OPEC to Keep Oil-Production Ceiling Unchanged

OPEC Thursday agreed to maintain its existing oil-production agreement, said OPEC delegates, but several members signaled that the group could meet again soon if prices retreat much more.

The Organization of Petroleum Exporting Countries kept its combined production ceiling for its 12 members at 30 million barrels a day, a status quo result that had been telegraphed earlier this week following a bilateral meeting between ministers from Saudi Arabia and Iran, who lead rival factions within OPEC.

The decision comes as global oil inventories are brimming after several months of heavy output from Gulf OPEC members, especially Saudi Arabia. Several OPEC members have called on Gulf producers to cut back.

OPEC ministers remained in a closed-door meeting early Thursday evening after members decided to keep the production ceiling unchanged, people familiar with the matter said.

"They have agreed to keep the ceiling at 30 million barrels a day," a non-Gulf delegate said.

Three delegates from different OPEC member nations said the group had reached a decision to keep the output ceiling unchanged, but the closed-door meeting continued at 1700 GMT.

One delegate said the group had also discussed candidates for a new OPEC secretary general. It was unclear, however, whether a deal would be reached on the choice of a candidate to replace Secretary General Abdalla Salem el-Badri, who has held the post since January, 2007. Mr. el-Badri is set to leave at the end of the year. Saudi Arabia and Iran have each proposed their own candidates for the post.

The Algerie Presse Service, Algeria's official news agency, also reported on its website Thursday evening that the organization had agreed to maintain its ceiling on production of 30 million barrels a day.

But several members, before the meeting, pointed Thursday to the possibility of an emergency meeting, should oil prices continue to slide. Oil prices have lost more than 20% of their value in recent weeks amid concerns about weak global economic growth.
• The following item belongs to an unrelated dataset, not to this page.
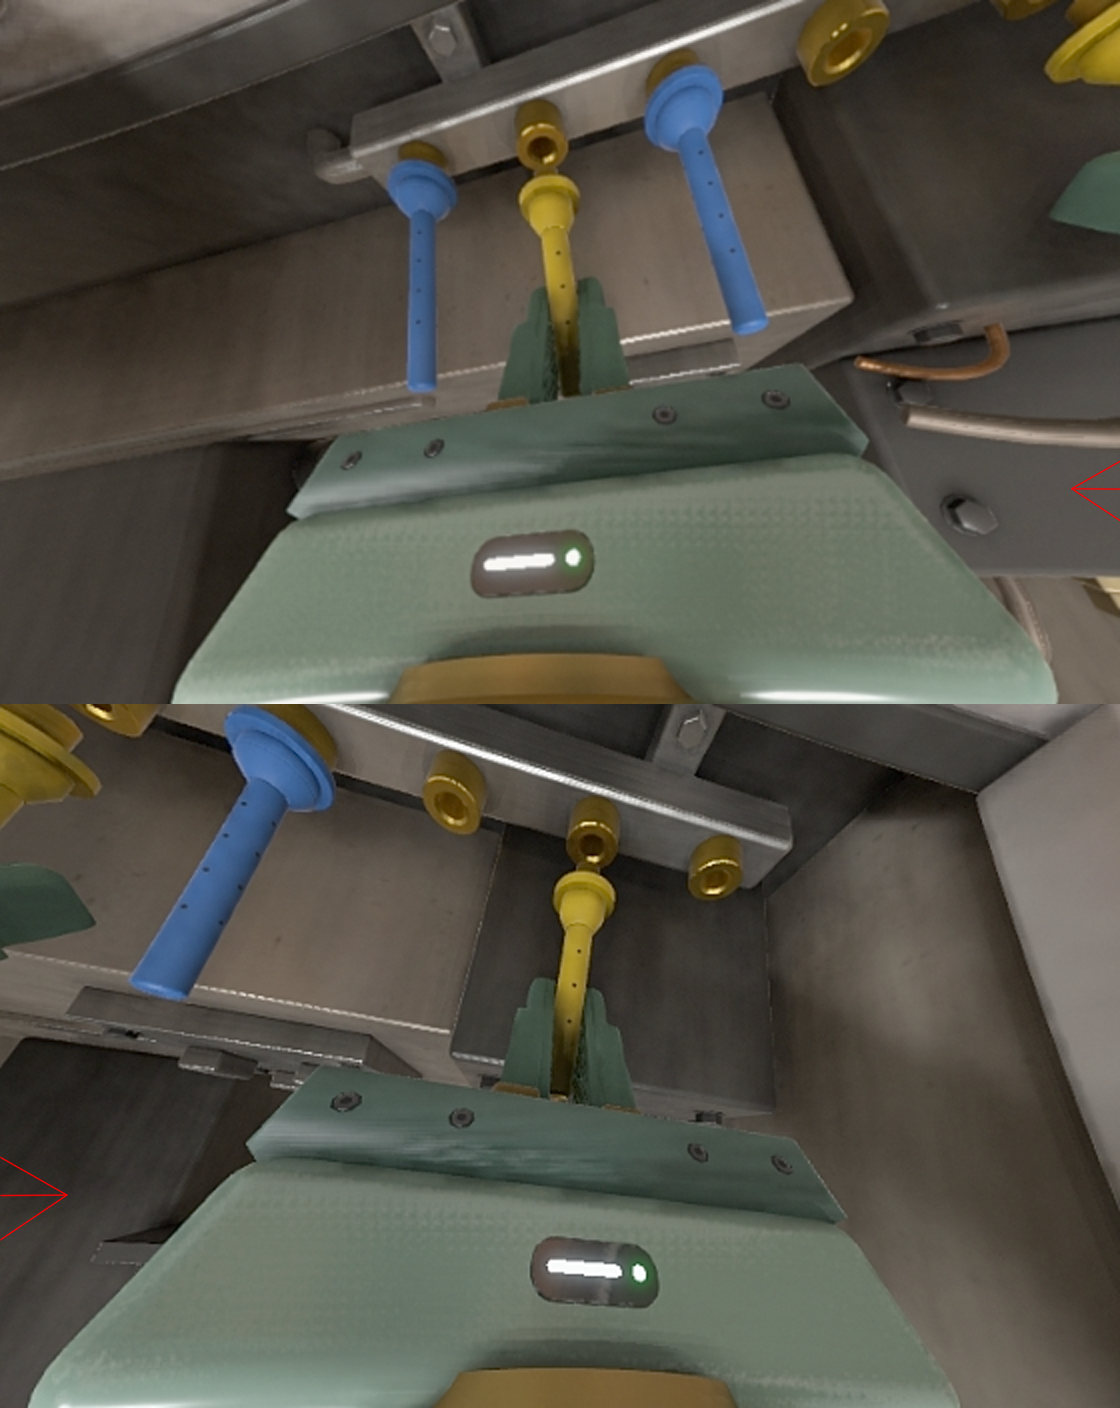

Kuwait oil minister Hani Abdulaziz Hussain, who is considered one of the group's more consumer-friendly members, told reporters in a pre-meeting scrum that oil prices around $100 a barrel are "acceptable and reasonable" and that the group could meet again if oil prices slip below $90 a barrel.

Iranian oil minister Rostam Ghasemi said he was satisfied with oil prices between $100 and $120 a barrel. "If prices go down further, definitely we will have a meeting," he said.

As is often the case at OPEC meetings, Thursday's agreement to maintain current output comes against a backdrop of uncertainty in the oil market. This time, the key questions concern the effect of economic weakness on oil demand and the issue of just how much Iranian oil will leave the oil market due to international sanctions on the Islamic Republic.

In recent months, OPEC members have been pumping well above the production ceiling of 30 million barrels a day set at the group's last meeting in December. OPEC members in May pumped close to 31.6 million barrels a day, according to the OPEC monthly report this week, citing secondary sources. Those figures include Saudi output of around 9.9 million barrels a day, an extremely high level.

The lofty Saudi output follows lobbying of Saudi Arabia by the United States, the European Union and others to raise output in anticipation of sanctions on Iran.

Other OPEC members this week expressed criticism of Gulf countries for boosting output so aggressively in spite of the weakening economy.

Credit Suisse this week warned that oil prices could fall steeply if the euro-zone crisis instigates a severe credit crunch.

In the bank's "worst-case" scenario, which sees a repeat of the 2008 recession, the price of oil would tumble to $50 a barrel and would fail to recover much beyond $80 a barrel for the next few years, it said in a note released Wednesday.

Venezuelan oil minister Rafael Ramirez earlier this week vowed to press Gulf countries on their "overproduction."

"It will have to be reduced," Mr. Ramirez said Tuesday.

Because of this excess supply, "We are worried about the stabilization of the price. The price has lost $30 in two months. We believe that the price has to be over $100 a barrel," Mr. Ramirez said.